父であるシャンクスや、ルフィの姉であるミコトや、村人たちはアスカの事をもう奴隷ではないと言った。
解放されて自由だとも言った。
だから好きな事をしてもいいのだ…あれが好きだと、あれが嫌いだと、あれがやりたい、これがやりたい、あれが欲しい、これがほしい、と言ってもいいと言った。
アスカにはその権利があるんだから、と。
それをアスカはただ受け止めただけだった。
『うん、分かった』と言っただけで、アスカはまだ本心を言うのを怖がっていた。
ルフィといるのは楽しいし、ルフィの傍は居心地がいい。
きっとルフィといるとあの奴隷だった頃の辛い記憶もいつかは楽しい記憶に上書きが出来るのだろうと思うほど、ルフィといるのが楽しくて仕方なかった。
だけど、アスカが奴隷だったという事実は案外根が深く、ルフィと楽しく過ごしていけばいくほどアスカは奴隷だった記憶が辛くなり重くのしかかる。
そして、考えるのだ。
"ルフィ達と、自分が対等であるはずがない"、と。
いずれルフィは海に出るが、自分はきっと置いて行かれ、いつか一人寂しく死ぬのだと。
勿論、ルフィがそんな事するはずがないと思ってはいる。
しかしそんな事を考えてしまうともう取り消せなかった。
アスカはエースとの喧嘩で本心を初めて曝け出した。
エースは勢いよく声を上げたため息を荒くしてアスカを睨み、アスカは言葉を失くしエースを見つめる。
驚いたように呆気に取られているアスカの目をエースは強い眼差しで真っ直ぐに見つめる。
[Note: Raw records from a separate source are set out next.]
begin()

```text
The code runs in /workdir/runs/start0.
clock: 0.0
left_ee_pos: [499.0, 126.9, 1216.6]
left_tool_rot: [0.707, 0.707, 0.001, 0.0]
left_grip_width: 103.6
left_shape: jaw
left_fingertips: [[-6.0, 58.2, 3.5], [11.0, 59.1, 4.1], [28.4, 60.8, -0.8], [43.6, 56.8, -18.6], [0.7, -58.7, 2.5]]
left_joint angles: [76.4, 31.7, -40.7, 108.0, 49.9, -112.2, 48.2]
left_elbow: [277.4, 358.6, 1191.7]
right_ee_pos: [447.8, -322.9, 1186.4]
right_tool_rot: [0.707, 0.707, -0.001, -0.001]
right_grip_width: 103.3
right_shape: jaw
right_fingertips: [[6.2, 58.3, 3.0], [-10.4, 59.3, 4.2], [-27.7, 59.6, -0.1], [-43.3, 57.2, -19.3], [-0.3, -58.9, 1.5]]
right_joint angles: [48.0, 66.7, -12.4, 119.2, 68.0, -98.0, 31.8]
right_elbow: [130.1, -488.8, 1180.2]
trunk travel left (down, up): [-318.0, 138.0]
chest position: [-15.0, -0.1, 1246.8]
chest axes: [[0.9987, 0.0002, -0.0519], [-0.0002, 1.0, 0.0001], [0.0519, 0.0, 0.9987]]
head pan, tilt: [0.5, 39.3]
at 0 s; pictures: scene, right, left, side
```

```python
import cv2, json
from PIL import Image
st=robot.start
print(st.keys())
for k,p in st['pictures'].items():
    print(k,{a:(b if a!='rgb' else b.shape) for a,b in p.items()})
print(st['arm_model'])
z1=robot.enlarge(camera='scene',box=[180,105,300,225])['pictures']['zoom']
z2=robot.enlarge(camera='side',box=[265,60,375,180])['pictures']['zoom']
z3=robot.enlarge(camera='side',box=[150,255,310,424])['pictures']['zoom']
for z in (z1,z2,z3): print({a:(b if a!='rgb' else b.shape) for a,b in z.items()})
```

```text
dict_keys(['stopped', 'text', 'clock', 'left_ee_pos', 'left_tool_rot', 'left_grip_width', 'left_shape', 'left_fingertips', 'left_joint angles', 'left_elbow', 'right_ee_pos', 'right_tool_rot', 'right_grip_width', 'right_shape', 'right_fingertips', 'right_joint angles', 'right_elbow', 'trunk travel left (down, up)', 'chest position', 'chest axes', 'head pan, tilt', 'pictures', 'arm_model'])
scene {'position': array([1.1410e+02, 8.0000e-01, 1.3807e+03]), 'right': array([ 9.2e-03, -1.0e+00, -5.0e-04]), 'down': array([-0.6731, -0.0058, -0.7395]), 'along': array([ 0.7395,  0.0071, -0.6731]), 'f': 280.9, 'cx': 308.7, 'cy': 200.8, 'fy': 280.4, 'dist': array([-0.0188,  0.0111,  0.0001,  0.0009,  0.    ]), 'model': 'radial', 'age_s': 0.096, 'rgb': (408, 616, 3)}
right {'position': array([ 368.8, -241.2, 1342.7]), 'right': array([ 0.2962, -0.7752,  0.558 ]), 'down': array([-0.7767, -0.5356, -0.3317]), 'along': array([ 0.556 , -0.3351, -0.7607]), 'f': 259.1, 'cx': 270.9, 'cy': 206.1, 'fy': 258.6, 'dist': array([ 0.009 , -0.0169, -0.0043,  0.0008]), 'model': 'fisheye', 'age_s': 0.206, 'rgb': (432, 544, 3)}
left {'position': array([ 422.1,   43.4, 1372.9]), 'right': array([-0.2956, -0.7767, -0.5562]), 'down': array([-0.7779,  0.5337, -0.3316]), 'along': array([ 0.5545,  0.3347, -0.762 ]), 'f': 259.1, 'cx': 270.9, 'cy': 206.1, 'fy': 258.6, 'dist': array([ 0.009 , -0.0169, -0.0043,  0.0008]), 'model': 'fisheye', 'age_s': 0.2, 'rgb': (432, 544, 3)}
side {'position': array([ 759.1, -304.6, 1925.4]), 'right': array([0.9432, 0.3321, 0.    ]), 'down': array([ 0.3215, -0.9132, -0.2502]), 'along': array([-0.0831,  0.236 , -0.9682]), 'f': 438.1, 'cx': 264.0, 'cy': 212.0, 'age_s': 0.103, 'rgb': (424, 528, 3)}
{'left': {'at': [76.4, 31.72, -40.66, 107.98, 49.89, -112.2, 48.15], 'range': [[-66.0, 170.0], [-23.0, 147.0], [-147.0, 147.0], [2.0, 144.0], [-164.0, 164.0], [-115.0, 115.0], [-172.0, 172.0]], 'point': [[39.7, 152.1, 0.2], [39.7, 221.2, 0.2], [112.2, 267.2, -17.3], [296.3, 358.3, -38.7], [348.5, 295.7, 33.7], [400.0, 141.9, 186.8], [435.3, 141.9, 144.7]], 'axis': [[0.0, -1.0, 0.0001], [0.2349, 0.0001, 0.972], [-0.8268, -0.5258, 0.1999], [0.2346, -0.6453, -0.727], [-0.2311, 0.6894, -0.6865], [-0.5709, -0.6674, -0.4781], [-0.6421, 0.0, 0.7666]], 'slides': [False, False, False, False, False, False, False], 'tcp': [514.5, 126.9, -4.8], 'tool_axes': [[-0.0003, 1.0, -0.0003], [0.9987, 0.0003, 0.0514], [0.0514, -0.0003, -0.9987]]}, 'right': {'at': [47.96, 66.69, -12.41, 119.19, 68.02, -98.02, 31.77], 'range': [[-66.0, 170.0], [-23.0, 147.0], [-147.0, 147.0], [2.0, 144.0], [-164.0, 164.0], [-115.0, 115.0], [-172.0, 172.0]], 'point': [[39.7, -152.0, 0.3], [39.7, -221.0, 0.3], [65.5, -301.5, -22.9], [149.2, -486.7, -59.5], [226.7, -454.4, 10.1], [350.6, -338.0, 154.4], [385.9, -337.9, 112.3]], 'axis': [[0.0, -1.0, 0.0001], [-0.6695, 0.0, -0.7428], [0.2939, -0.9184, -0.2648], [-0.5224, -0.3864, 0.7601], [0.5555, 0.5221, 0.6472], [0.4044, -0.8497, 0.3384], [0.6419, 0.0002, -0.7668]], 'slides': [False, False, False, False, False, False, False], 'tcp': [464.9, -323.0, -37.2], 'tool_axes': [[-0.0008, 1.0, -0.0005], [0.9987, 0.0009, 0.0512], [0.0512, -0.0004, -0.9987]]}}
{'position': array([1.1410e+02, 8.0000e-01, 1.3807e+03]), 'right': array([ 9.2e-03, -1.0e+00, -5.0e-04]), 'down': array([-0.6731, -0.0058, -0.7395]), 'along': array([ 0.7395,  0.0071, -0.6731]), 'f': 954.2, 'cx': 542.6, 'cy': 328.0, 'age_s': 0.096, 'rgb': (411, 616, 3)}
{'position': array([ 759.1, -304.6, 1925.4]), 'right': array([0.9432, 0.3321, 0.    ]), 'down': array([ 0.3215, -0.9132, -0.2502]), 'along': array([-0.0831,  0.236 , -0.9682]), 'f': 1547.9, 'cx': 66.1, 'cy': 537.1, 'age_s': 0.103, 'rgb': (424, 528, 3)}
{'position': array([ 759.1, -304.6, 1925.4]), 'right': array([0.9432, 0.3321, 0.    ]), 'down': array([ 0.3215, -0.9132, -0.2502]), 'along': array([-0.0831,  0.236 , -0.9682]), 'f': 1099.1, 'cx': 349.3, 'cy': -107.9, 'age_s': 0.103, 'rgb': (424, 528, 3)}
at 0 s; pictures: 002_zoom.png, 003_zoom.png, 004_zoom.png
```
「おれ達がお前を守ってやる!だから死ぬなんていうなよ…寂しいなら寂しいって言えよ…怖いなら怖いって言えよ…」

「……、…ッ」


エースの言葉がアスカの中にストンと入った。
その言葉にアスカの目に涙が溢れる。
アスカはぎゅっとエースの服を握り締め、目を瞑って涙を止めようとしてもどんどん溢れ出てエースの服を濡らしてしまう。


「…わい……こわいよ…すごくこわいっ!」

「アスカ…」

「一人はいやァ…!もう一人はいやだよーー!!!」


エースの言葉を聞いて、アスカは素直な言葉を出すことが出来た。
恐怖から声が震え、泣き声を上げてエースの胸にすがり付いて泣くアスカに、エースは黙ってアスカを抱きしめてやる。
見守っていたサボもアスカに歩み寄り背中を擦ってやり、ルフィもサボとエースと同じように泣き叫ぶアスカの傍につく。

その後、アスカは泣きつかれたのかエースの背中で眠りながらダダンの家に戻ってきた。